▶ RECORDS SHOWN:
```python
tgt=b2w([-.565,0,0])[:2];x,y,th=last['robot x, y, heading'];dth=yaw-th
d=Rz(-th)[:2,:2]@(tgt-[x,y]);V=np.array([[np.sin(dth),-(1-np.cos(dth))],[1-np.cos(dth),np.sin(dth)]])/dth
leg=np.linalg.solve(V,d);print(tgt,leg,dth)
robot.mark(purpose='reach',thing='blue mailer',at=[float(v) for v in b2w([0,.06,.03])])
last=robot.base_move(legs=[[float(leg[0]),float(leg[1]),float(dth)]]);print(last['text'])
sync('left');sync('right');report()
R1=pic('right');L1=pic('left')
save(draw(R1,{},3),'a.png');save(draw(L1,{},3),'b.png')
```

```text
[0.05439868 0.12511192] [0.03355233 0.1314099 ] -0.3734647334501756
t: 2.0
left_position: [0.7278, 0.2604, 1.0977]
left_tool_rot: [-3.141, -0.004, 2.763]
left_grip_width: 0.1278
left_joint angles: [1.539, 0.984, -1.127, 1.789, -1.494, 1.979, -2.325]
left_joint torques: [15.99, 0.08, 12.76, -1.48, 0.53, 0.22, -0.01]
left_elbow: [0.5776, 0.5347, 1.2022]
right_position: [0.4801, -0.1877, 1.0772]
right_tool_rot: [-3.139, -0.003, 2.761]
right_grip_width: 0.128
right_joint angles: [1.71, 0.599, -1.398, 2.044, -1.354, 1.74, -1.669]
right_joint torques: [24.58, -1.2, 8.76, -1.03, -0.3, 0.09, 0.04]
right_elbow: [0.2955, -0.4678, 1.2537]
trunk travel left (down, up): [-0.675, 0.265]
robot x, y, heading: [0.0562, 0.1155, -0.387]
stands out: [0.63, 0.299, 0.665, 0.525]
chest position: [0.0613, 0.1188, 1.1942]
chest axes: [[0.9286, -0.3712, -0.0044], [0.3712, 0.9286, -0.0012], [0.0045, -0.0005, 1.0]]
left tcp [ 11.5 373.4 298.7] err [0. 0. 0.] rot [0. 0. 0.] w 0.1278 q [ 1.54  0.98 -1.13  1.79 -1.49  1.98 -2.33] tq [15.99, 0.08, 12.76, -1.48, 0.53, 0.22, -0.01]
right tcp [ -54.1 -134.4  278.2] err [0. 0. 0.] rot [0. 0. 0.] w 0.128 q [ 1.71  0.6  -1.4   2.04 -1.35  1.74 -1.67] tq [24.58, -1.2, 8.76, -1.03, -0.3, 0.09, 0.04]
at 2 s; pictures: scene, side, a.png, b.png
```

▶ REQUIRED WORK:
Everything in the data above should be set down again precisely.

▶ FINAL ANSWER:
```python
tgt=b2w([-.565,0,0])[:2];x,y,th=last['robot x, y, heading'];dth=yaw-th
d=Rz(-th)[:2,:2]@(tgt-[x,y]);V=np.array([[np.sin(dth),-(1-np.cos(dth))],[1-np.cos(dth),np.sin(dth)]])/dth
leg=np.linalg.solve(V,d);print(tgt,leg,dth)
robot.mark(purpose='reach',thing='blue mailer',at=[float(v) for v in b2w([0,.06,.03])])
last=robot.base_move(legs=[[float(leg[0]),float(leg[1]),float(dth)]]);print(last['text'])
sync('left');sync('right');report()
R1=pic('right');L1=pic('left')
save(draw(R1,{},3),'a.png');save(draw(L1,{},3),'b.png')
```

```text
[0.05439868 0.12511192] [0.03355233 0.1314099 ] -0.3734647334501756
t: 2.0
left_position: [0.7278, 0.2604, 1.0977]
left_tool_rot: [-3.141, -0.004, 2.763]
left_grip_width: 0.1278
left_joint angles: [1.539, 0.984, -1.127, 1.789, -1.494, 1.979, -2.325]
left_joint torques: [15.99, 0.08, 12.76, -1.48, 0.53, 0.22, -0.01]
left_elbow: [0.5776, 0.5347, 1.2022]
right_position: [0.4801, -0.1877, 1.0772]
right_tool_rot: [-3.139, -0.003, 2.761]
right_grip_width: 0.128
right_joint angles: [1.71, 0.599, -1.398, 2.044, -1.354, 1.74, -1.669]
right_joint torques: [24.58, -1.2, 8.76, -1.03, -0.3, 0.09, 0.04]
right_elbow: [0.2955, -0.4678, 1.2537]
trunk travel left (down, up): [-0.675, 0.265]
robot x, y, heading: [0.0562, 0.1155, -0.387]
stands out: [0.63, 0.299, 0.665, 0.525]
chest position: [0.0613, 0.1188, 1.1942]
chest axes: [[0.9286, -0.3712, -0.0044], [0.3712, 0.9286, -0.0012], [0.0045, -0.0005, 1.0]]
left tcp [ 11.5 373.4 298.7] err [0. 0. 0.] rot [0. 0. 0.] w 0.1278 q [ 1.54  0.98 -1.13  1.79 -1.49  1.98 -2.33] tq [15.99, 0.08, 12.76, -1.48, 0.53, 0.22, -0.01]
right tcp [ -54.1 -134.4  278.2] err [0. 0. 0.] rot [0. 0. 0.] w 0.128 q [ 1.71  0.6  -1.4   2.04 -1.35  1.74 -1.67] tq [24.58, -1.2, 8.76, -1.03, -0.3, 0.09, 0.04]
at 2 s; pictures: scene, side, a.png, b.png
```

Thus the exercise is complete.